Il processo di elettrificazione della gamma inglese è iniziato. Ufficialmente. Merito dell’inedita variante P400e, proposta in Italia a partire da 90.199 euro, che vede abbinati un 4 cilindri 2.0 turbo a iniezione diretta della benzina da 300 Cv e un motore elettrico da 116 Cv integrato nella scatola del cambio automatico ZF a 8 rapporti del tipo mediante convertitore di coppia. Una soluzione moderna, ma non a discapito della tradizione, come dimostrato dalla conferma dell’immancabile trazione integrale permanente. La potenza complessiva del sistema raggiunge i 404 Cv, mentre la coppia si attesta a 640 Nm.

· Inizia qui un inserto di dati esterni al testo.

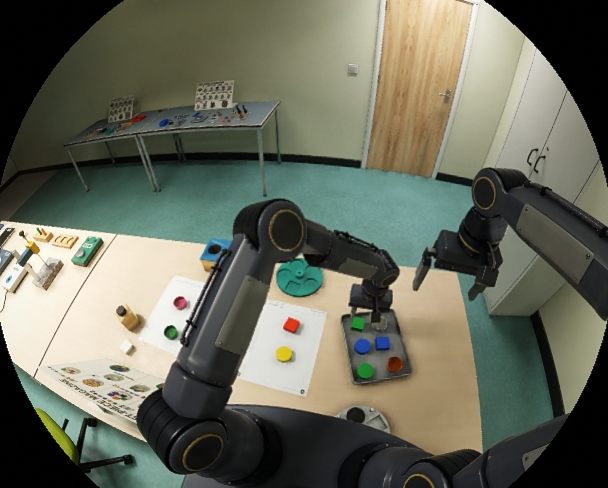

Valori cui conseguono uno scatto da 0 a 100 km/h in 6,7 secondi e una velocità massima di 220 km/h a fronte di una percorrenza di 51 km a zero emissioni, complice la batteria agli ioni di litio da 13,1 kWh, e di consumi nell’ordine dei 35,7 km/l (ciclo Nedc).

Tre display in abitacolo

Range Rover Sport 2018: la prima volta
Range Rover Sport Phev 2018

L’accumulatore da 13,1 kWh è ricaricabile in 7 ore e 30 minuti grazie a una comune presa domestica. Un’operazione monitorabile da smartphone grazie a un’app dedicata. Quanto al resto della gamma, il facelift introduce alcuni elementi estetici ripresi dalla Velar. Ad esempio i fari Matrix Led, che si accompagnano a una calandra più sottile rispetto al passato, le prese d’aria maggiorate e, al retrotreno, l’inedito paraurti con gli scarichi integrati. Novità più rilevanti in abitacolo, dove spicca il sistema Touch Pro Duo – al debutto con la citata Velar – caratterizzato dal doppio touchscreen da 10 pollici per la gestione delle principali funzioni vettura. Il display superiore, nel dettaglio, è inclinabile di 30° e controlla tanto la navigazione quanto la parte multimediale, mentre quello inferiore integra la climatizzazione e la gestione del Terrain Response. Non meno hi-tech il quadro strumenti, forte di uno schermo da 12,3 pollici configurabile a piacimento, così come l’azionamento della tendina del tetto panoramico, affidato ai comandi gestuali.

Ricca dotazione di sicurezza

Come consuetudine per tutte le vetture d’ultima generazione, si preannuncia ricco, anzi ricchissimo il reparto sicurezza. Alla frenata automatica d’emergenza con riconoscimento dei pedoni, all’avviso di superamento involontario della linea di corsia e alla segnalazione d’ostacolo in corrispondenza dell’angolo di visuale cieco, dotazioni ormai pressoché scontate per un’auto d’alto livello, si accompagnano plus quali il cruise control adattivo, il rilevamento della stanchezza del conducente, la lettura della segnaletica stradale, il monitoraggio del traffico alle spalle del veicolo in manovra, l’assistenza alla marcia in colonna e, a richiesta, la gestione della retromarcia con il rimorchio mediante il sistema d’infotainment.

Motori benzina e td da 240 a 575 Cv

Range Rover Sport 2018: la prima volta
Range Rover Sport SVR 2018

Detto dell’inedito powertrain ibrido, la gamma motori poggia sul 4 cilindri 2.0 turbodiesel da 240 Cv e 500 Nm di coppia (SD4), già in dotazione alle berline Jaguar XE e XF, sul V6 3.0 td da 258 Cv (monoturbo) o 306 Cv (biturbo) e sul possente V8 4.4 td da 340 cv. Quanto ai benzina, al 4 cilindri 2.0 turbo a iniezione diretta da 300 Cv si affianca un V6 3.0 Supercharged da 340 o 380 Cv e l’iconico V8 5.0, anch’esso sovralimentato mediante compressore volumetrico, da 525 Cv o, nel caso della sportivissima versione SVR, accreditato di ben 575 Cv e 700 Nm. Quest’ultimo il propulsore più performante della storia della Land Rover.